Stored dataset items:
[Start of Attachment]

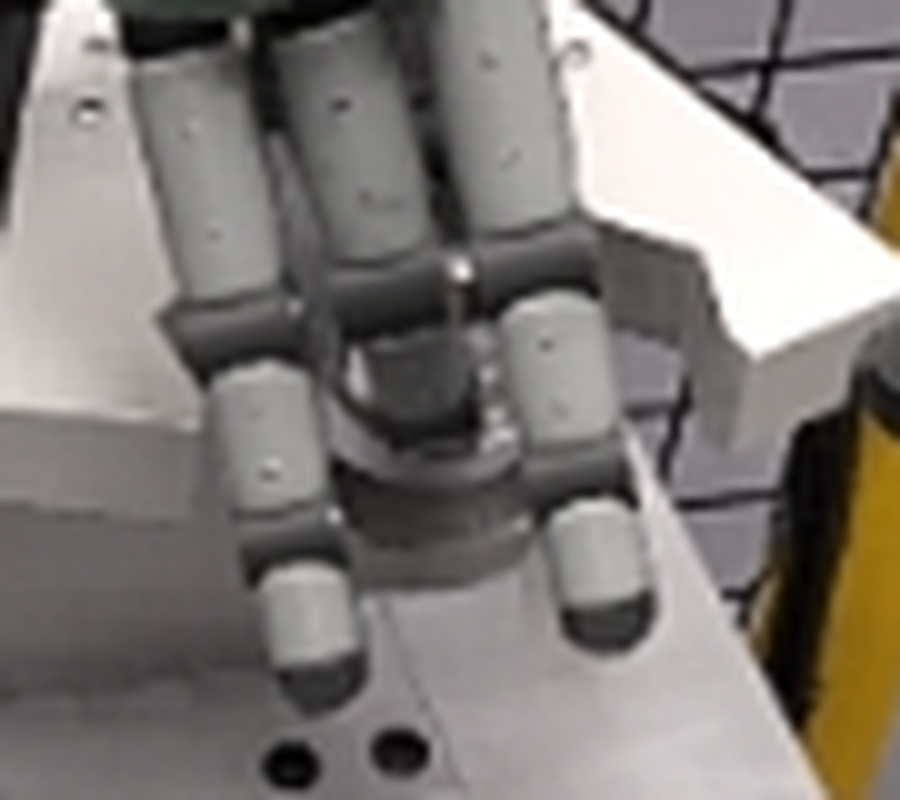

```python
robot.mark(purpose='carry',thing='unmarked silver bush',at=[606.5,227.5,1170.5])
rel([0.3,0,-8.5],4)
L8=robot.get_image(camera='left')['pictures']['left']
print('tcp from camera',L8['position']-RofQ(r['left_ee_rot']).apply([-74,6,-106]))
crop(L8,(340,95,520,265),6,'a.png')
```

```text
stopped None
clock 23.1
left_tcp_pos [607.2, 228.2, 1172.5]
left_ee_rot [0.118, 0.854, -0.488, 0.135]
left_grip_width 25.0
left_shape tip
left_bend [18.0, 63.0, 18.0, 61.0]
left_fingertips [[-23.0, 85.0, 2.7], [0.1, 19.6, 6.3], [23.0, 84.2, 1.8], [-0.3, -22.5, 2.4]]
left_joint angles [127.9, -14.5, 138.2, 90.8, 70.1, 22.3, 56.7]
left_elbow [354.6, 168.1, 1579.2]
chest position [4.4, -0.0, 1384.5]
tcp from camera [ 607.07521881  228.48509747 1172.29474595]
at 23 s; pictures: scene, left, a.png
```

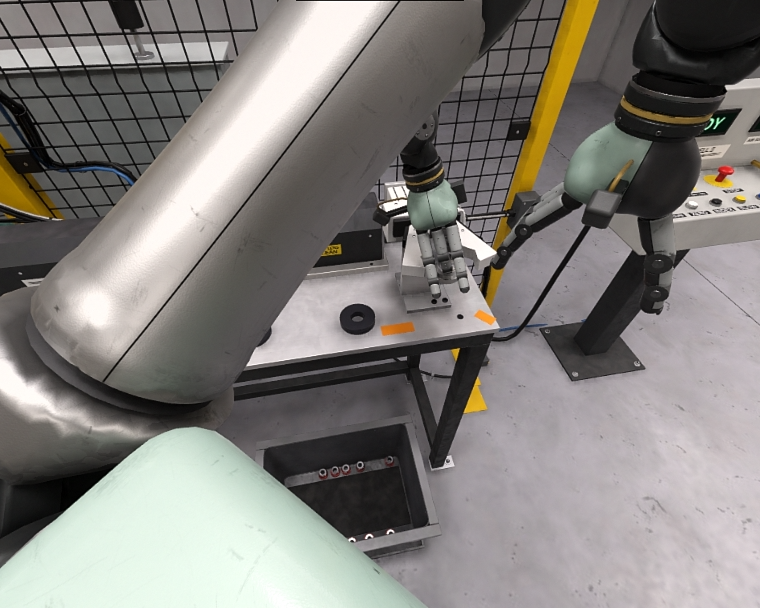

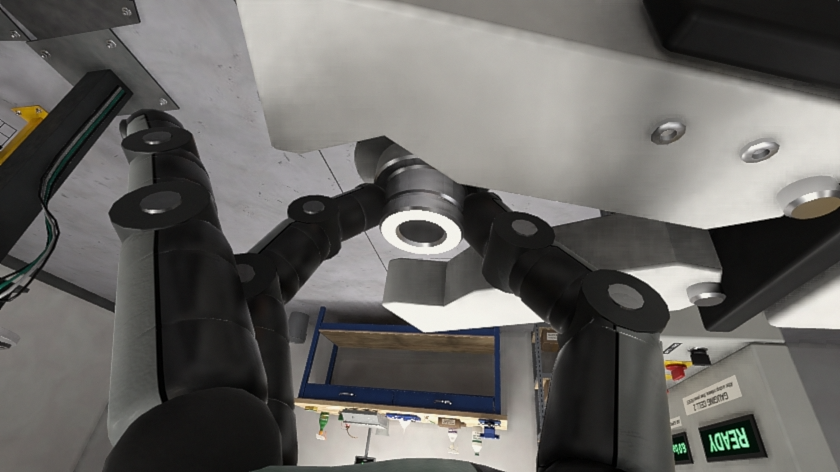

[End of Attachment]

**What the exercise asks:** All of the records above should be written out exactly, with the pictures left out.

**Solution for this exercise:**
```python
robot.mark(purpose='carry',thing='unmarked silver bush',at=[606.5,227.5,1170.5])
rel([0.3,0,-8.5],4)
L8=robot.get_image(camera='left')['pictures']['left']
print('tcp from camera',L8['position']-RofQ(r['left_ee_rot']).apply([-74,6,-106]))
crop(L8,(340,95,520,265),6,'a.png')
```

```text
stopped None
clock 23.1
left_tcp_pos [607.2, 228.2, 1172.5]
left_ee_rot [0.118, 0.854, -0.488, 0.135]
left_grip_width 25.0
left_shape tip
left_bend [18.0, 63.0, 18.0, 61.0]
left_fingertips [[-23.0, 85.0, 2.7], [0.1, 19.6, 6.3], [23.0, 84.2, 1.8], [-0.3, -22.5, 2.4]]
left_joint angles [127.9, -14.5, 138.2, 90.8, 70.1, 22.3, 56.7]
left_elbow [354.6, 168.1, 1579.2]
chest position [4.4, -0.0, 1384.5]
tcp from camera [ 607.07521881  228.48509747 1172.29474595]
at 23 s; pictures: scene, left, a.png
```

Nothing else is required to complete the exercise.